In vivo biodistribution

Animals were housed and treated according to the Louisiana State University animal care policies and in compliance with the American Veterinary Medical Association (AVMA). The experimental protocols were approved by Louisiana State University Institution Animal Care and Use Committee (IACUC).

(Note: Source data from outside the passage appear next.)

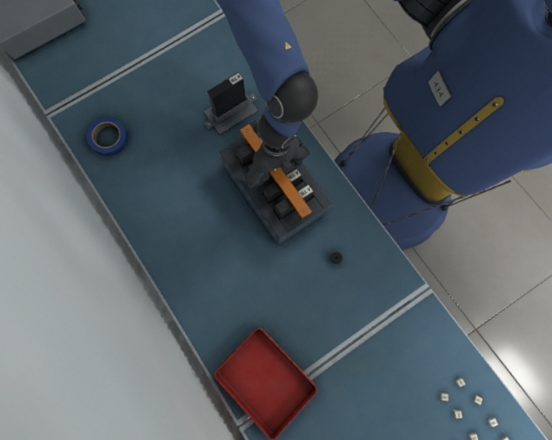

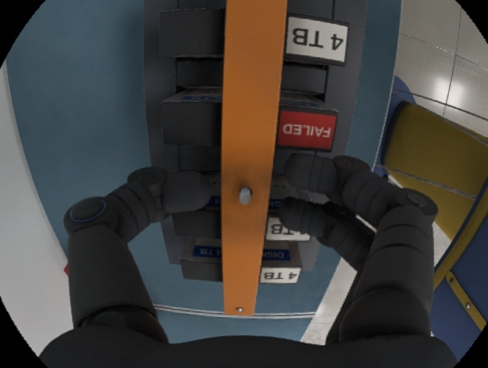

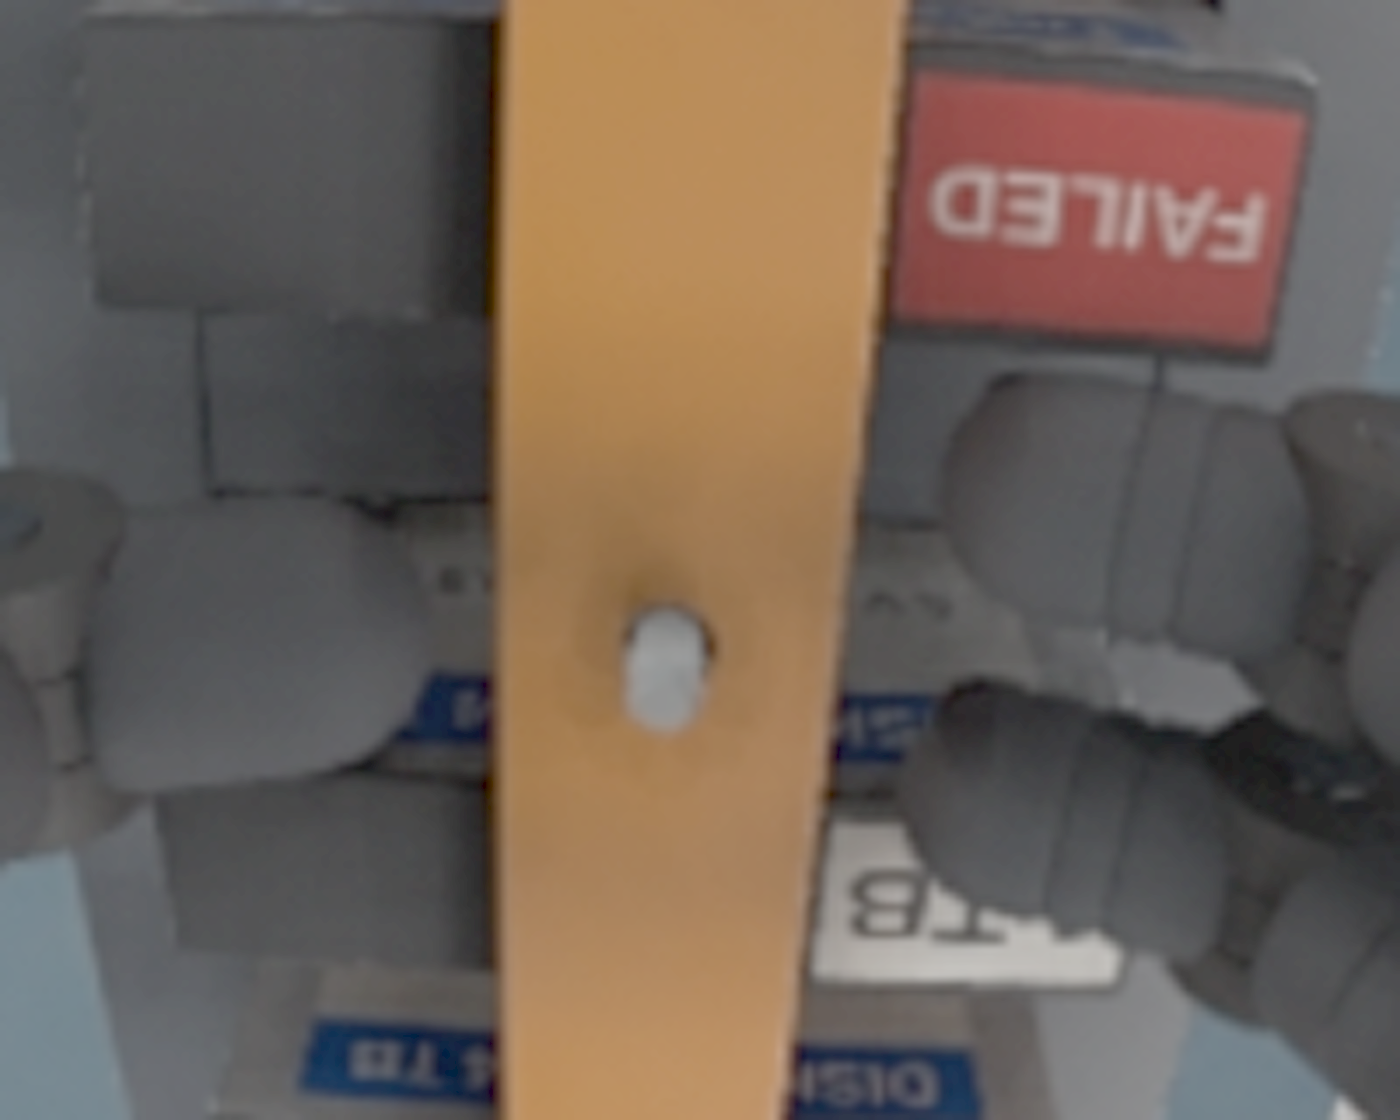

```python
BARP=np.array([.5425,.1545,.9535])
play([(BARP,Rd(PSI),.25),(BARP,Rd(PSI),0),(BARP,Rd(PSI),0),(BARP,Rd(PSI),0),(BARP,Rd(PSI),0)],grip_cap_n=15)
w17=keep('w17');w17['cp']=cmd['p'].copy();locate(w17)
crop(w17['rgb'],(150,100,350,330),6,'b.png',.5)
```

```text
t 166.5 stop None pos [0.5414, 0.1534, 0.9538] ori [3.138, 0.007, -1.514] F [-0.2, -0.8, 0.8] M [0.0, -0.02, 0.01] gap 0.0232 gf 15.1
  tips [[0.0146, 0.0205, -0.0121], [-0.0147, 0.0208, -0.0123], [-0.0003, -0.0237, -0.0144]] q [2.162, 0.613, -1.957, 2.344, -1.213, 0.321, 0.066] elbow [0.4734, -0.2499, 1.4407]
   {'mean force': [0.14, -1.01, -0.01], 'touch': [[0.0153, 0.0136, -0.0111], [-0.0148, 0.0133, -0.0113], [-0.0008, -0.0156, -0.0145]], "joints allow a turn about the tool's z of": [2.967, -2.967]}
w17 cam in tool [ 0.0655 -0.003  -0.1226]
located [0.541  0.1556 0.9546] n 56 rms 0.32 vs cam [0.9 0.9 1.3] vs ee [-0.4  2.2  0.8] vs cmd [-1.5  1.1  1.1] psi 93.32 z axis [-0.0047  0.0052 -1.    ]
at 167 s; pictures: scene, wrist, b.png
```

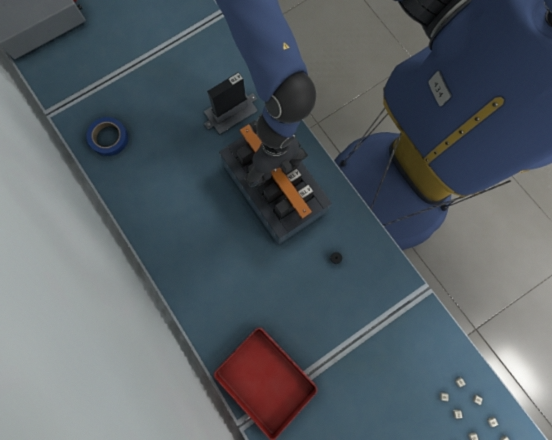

Adult (37–46 weeks old) Wistar rats (Envigo, Huntingdon, United Kingdom) were divided randomly into four groups: three experimental groups which received the same dose of fluorescent nanoparticles but were euthanized at different times (15, 30, and 60 min after application), and one control group which received PBS (control). The treatment was prepared by suspending dry nanoparticles in PBS at 20 mg/mL. One drop of either the nanoparticle suspension or PBS, approximately 12 µL, was applied to both eyes of each animal. Controls and treated animals were kept separate during the incubation period to prevent cross contamination of treatments between animals. At different time points tested, animals were euthanized in a CO₂ gas chamber. The eyes were immediately enucleated after euthanasia, immersed in OCT freezing media, and snap frozen in isopentane cooled by liquid nitrogen. Eyes were cryo-sectioned (Thermo Shandon Cryotome E, Cambridge, UK) at 8 μm and imaged using an Eclipse Ti2 microscope (Nikon Instruments Inc., Melville, NY, USA). Both phase-contrast and fluorescence images were taken to capture tissue morphologies and fluorescence from nanoparticles.